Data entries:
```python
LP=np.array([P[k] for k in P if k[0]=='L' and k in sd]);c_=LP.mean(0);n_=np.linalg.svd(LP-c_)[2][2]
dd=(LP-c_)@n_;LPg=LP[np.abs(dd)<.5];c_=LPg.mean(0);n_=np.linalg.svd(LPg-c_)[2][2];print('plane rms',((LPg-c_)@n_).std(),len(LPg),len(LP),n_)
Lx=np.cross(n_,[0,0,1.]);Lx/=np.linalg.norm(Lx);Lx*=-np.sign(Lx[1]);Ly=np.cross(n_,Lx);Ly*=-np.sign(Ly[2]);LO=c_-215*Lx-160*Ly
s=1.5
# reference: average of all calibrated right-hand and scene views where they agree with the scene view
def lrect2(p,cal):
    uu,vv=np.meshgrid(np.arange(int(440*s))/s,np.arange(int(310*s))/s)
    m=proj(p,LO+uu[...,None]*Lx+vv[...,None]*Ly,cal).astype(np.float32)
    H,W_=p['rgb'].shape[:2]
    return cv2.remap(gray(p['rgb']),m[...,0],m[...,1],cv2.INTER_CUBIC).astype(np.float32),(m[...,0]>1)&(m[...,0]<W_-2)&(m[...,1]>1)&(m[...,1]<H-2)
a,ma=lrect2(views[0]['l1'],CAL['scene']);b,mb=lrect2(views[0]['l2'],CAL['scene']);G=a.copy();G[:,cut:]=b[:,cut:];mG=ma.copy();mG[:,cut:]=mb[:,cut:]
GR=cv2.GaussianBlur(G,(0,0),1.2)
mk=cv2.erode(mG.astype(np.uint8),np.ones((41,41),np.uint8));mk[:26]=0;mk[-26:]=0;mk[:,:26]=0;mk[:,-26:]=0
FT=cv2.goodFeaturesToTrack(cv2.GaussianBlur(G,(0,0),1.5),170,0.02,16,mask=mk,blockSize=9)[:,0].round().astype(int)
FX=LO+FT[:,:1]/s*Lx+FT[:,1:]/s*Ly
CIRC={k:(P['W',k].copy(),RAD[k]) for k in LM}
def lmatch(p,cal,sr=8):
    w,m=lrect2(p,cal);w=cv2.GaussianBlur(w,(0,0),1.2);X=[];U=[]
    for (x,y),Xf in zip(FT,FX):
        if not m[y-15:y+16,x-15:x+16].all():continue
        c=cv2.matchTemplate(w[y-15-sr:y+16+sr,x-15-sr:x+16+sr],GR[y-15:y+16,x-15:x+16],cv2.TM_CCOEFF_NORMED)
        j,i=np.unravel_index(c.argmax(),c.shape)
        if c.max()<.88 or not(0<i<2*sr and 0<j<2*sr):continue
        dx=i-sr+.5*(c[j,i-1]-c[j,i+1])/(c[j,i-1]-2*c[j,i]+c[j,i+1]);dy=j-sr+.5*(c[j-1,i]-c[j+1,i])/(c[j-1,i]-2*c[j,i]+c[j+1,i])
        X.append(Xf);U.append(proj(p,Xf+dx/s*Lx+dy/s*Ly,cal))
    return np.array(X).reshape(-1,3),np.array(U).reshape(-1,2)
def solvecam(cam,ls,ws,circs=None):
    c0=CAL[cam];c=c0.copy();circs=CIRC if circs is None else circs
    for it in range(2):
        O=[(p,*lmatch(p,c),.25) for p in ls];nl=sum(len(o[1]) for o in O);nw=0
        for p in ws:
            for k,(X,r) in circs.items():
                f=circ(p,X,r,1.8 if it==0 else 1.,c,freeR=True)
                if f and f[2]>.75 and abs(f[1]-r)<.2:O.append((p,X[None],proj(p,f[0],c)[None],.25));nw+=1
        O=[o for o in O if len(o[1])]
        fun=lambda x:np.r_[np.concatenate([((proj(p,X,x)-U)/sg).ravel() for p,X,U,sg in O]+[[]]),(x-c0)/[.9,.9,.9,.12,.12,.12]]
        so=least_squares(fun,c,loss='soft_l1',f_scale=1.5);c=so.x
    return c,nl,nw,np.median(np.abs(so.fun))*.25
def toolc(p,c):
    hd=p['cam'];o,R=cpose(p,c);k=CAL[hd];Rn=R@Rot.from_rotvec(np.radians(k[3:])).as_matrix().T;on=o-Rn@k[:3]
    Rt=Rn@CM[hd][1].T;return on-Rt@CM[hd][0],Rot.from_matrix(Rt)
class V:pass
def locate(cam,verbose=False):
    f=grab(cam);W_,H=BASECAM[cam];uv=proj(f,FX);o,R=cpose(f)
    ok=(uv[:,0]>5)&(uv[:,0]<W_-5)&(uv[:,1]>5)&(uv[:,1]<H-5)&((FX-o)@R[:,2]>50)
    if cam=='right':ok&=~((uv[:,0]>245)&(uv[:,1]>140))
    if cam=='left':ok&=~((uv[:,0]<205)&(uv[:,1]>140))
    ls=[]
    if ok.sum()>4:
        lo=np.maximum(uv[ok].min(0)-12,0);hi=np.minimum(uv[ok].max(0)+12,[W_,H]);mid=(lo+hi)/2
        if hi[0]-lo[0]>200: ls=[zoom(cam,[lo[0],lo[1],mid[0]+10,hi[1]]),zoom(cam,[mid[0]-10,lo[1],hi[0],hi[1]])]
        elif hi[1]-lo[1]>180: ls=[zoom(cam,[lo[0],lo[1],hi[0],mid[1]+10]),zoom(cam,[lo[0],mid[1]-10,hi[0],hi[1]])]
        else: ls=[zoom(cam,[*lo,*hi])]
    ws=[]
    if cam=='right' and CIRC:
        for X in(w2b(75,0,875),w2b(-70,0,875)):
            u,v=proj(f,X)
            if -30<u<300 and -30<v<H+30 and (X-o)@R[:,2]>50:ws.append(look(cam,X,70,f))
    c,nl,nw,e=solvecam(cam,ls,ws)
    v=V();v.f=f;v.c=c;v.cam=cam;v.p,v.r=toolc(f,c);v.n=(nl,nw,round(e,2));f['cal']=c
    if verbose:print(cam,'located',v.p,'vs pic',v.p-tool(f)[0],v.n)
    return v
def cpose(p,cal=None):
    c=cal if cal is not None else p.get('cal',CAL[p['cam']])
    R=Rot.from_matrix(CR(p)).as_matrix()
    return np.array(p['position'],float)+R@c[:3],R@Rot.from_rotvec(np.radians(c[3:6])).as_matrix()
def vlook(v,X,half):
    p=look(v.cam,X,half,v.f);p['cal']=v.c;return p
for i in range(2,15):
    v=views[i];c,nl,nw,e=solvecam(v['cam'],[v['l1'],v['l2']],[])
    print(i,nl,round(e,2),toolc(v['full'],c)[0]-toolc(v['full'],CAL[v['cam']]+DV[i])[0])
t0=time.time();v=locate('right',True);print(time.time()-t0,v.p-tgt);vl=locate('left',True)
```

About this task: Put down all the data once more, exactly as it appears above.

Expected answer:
```python
LP=np.array([P[k] for k in P if k[0]=='L' and k in sd]);c_=LP.mean(0);n_=np.linalg.svd(LP-c_)[2][2]
dd=(LP-c_)@n_;LPg=LP[np.abs(dd)<.5];c_=LPg.mean(0);n_=np.linalg.svd(LPg-c_)[2][2];print('plane rms',((LPg-c_)@n_).std(),len(LPg),len(LP),n_)
Lx=np.cross(n_,[0,0,1.]);Lx/=np.linalg.norm(Lx);Lx*=-np.sign(Lx[1]);Ly=np.cross(n_,Lx);Ly*=-np.sign(Ly[2]);LO=c_-215*Lx-160*Ly
s=1.5
# reference: average of all calibrated right-hand and scene views where they agree with the scene view
def lrect2(p,cal):
    uu,vv=np.meshgrid(np.arange(int(440*s))/s,np.arange(int(310*s))/s)
    m=proj(p,LO+uu[...,None]*Lx+vv[...,None]*Ly,cal).astype(np.float32)
    H,W_=p['rgb'].shape[:2]
    return cv2.remap(gray(p['rgb']),m[...,0],m[...,1],cv2.INTER_CUBIC).astype(np.float32),(m[...,0]>1)&(m[...,0]<W_-2)&(m[...,1]>1)&(m[...,1]<H-2)
a,ma=lrect2(views[0]['l1'],CAL['scene']);b,mb=lrect2(views[0]['l2'],CAL['scene']);G=a.copy();G[:,cut:]=b[:,cut:];mG=ma.copy();mG[:,cut:]=mb[:,cut:]
GR=cv2.GaussianBlur(G,(0,0),1.2)
mk=cv2.erode(mG.astype(np.uint8),np.ones((41,41),np.uint8));mk[:26]=0;mk[-26:]=0;mk[:,:26]=0;mk[:,-26:]=0
FT=cv2.goodFeaturesToTrack(cv2.GaussianBlur(G,(0,0),1.5),170,0.02,16,mask=mk,blockSize=9)[:,0].round().astype(int)
FX=LO+FT[:,:1]/s*Lx+FT[:,1:]/s*Ly
CIRC={k:(P['W',k].copy(),RAD[k]) for k in LM}
def lmatch(p,cal,sr=8):
    w,m=lrect2(p,cal);w=cv2.GaussianBlur(w,(0,0),1.2);X=[];U=[]
    for (x,y),Xf in zip(FT,FX):
        if not m[y-15:y+16,x-15:x+16].all():continue
        c=cv2.matchTemplate(w[y-15-sr:y+16+sr,x-15-sr:x+16+sr],GR[y-15:y+16,x-15:x+16],cv2.TM_CCOEFF_NORMED)
        j,i=np.unravel_index(c.argmax(),c.shape)
        if c.max()<.88 or not(0<i<2*sr and 0<j<2*sr):continue
        dx=i-sr+.5*(c[j,i-1]-c[j,i+1])/(c[j,i-1]-2*c[j,i]+c[j,i+1]);dy=j-sr+.5*(c[j-1,i]-c[j+1,i])/(c[j-1,i]-2*c[j,i]+c[j+1,i])
        X.append(Xf);U.append(proj(p,Xf+dx/s*Lx+dy/s*Ly,cal))
    return np.array(X).reshape(-1,3),np.array(U).reshape(-1,2)
def solvecam(cam,ls,ws,circs=None):
    c0=CAL[cam];c=c0.copy();circs=CIRC if circs is None else circs
    for it in range(2):
        O=[(p,*lmatch(p,c),.25) for p in ls];nl=sum(len(o[1]) for o in O);nw=0
        for p in ws:
            for k,(X,r) in circs.items():
                f=circ(p,X,r,1.8 if it==0 else 1.,c,freeR=True)
                if f and f[2]>.75 and abs(f[1]-r)<.2:O.append((p,X[None],proj(p,f[0],c)[None],.25));nw+=1
        O=[o for o in O if len(o[1])]
        fun=lambda x:np.r_[np.concatenate([((proj(p,X,x)-U)/sg).ravel() for p,X,U,sg in O]+[[]]),(x-c0)/[.9,.9,.9,.12,.12,.12]]
        so=least_squares(fun,c,loss='soft_l1',f_scale=1.5);c=so.x
    return c,nl,nw,np.median(np.abs(so.fun))*.25
def toolc(p,c):
    hd=p['cam'];o,R=cpose(p,c);k=CAL[hd];Rn=R@Rot.from_rotvec(np.radians(k[3:])).as_matrix().T;on=o-Rn@k[:3]
    Rt=Rn@CM[hd][1].T;return on-Rt@CM[hd][0],Rot.from_matrix(Rt)
class V:pass
def locate(cam,verbose=False):
    f=grab(cam);W_,H=BASECAM[cam];uv=proj(f,FX);o,R=cpose(f)
    ok=(uv[:,0]>5)&(uv[:,0]<W_-5)&(uv[:,1]>5)&(uv[:,1]<H-5)&((FX-o)@R[:,2]>50)
    if cam=='right':ok&=~((uv[:,0]>245)&(uv[:,1]>140))
    if cam=='left':ok&=~((uv[:,0]<205)&(uv[:,1]>140))
    ls=[]
    if ok.sum()>4:
        lo=np.maximum(uv[ok].min(0)-12,0);hi=np.minimum(uv[ok].max(0)+12,[W_,H]);mid=(lo+hi)/2
        if hi[0]-lo[0]>200: ls=[zoom(cam,[lo[0],lo[1],mid[0]+10,hi[1]]),zoom(cam,[mid[0]-10,lo[1],hi[0],hi[1]])]
        elif hi[1]-lo[1]>180: ls=[zoom(cam,[lo[0],lo[1],hi[0],mid[1]+10]),zoom(cam,[lo[0],mid[1]-10,hi[0],hi[1]])]
        else: ls=[zoom(cam,[*lo,*hi])]
    ws=[]
    if cam=='right' and CIRC:
        for X in(w2b(75,0,875),w2b(-70,0,875)):
            u,v=proj(f,X)
            if -30<u<300 and -30<v<H+30 and (X-o)@R[:,2]>50:ws.append(look(cam,X,70,f))
    c,nl,nw,e=solvecam(cam,ls,ws)
    v=V();v.f=f;v.c=c;v.cam=cam;v.p,v.r=toolc(f,c);v.n=(nl,nw,round(e,2));f['cal']=c
    if verbose:print(cam,'located',v.p,'vs pic',v.p-tool(f)[0],v.n)
    return v
def cpose(p,cal=None):
    c=cal if cal is not None else p.get('cal',CAL[p['cam']])
    R=Rot.from_matrix(CR(p)).as_matrix()
    return np.array(p['position'],float)+R@c[:3],R@Rot.from_rotvec(np.radians(c[3:6])).as_matrix()
def vlook(v,X,half):
    p=look(v.cam,X,half,v.f);p['cal']=v.c;return p
for i in range(2,15):
    v=views[i];c,nl,nw,e=solvecam(v['cam'],[v['l1'],v['l2']],[])
    print(i,nl,round(e,2),toolc(v['full'],c)[0]-toolc(v['full'],CAL[v['cam']]+DV[i])[0])
t0=time.time();v=locate('right',True);print(time.time()-t0,v.p-tgt);vl=locate('left',True)
```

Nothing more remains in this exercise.